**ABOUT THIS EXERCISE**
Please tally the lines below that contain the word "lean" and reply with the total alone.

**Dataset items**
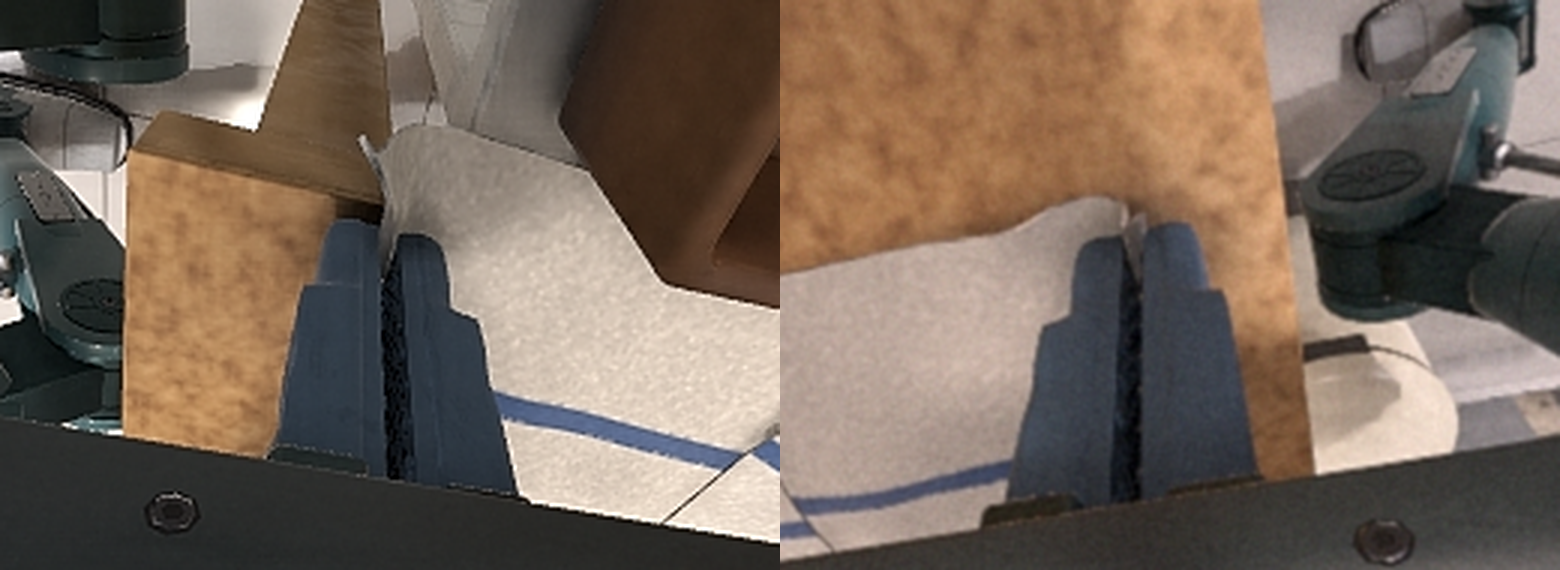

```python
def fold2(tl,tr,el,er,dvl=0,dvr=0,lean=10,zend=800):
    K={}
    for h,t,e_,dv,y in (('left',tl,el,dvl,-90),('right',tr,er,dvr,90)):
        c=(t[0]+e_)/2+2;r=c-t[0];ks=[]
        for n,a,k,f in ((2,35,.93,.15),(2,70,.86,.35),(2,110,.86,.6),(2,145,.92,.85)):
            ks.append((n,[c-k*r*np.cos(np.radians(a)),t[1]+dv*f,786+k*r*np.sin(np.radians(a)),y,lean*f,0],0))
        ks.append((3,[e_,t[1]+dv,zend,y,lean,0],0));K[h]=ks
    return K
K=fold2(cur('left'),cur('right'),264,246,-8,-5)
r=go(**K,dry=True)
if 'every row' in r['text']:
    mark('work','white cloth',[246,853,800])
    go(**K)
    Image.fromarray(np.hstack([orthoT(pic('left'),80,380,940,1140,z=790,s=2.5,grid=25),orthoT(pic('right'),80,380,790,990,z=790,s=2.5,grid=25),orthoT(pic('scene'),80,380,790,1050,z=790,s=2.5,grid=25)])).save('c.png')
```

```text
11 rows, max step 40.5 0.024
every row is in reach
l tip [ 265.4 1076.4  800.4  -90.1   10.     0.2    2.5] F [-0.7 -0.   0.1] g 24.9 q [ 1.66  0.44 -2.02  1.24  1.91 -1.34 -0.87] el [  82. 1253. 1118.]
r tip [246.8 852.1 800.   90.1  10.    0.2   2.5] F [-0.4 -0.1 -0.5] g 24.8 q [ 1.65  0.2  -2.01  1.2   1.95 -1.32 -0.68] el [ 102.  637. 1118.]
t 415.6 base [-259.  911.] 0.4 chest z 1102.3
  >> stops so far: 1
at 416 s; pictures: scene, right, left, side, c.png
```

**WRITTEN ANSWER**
3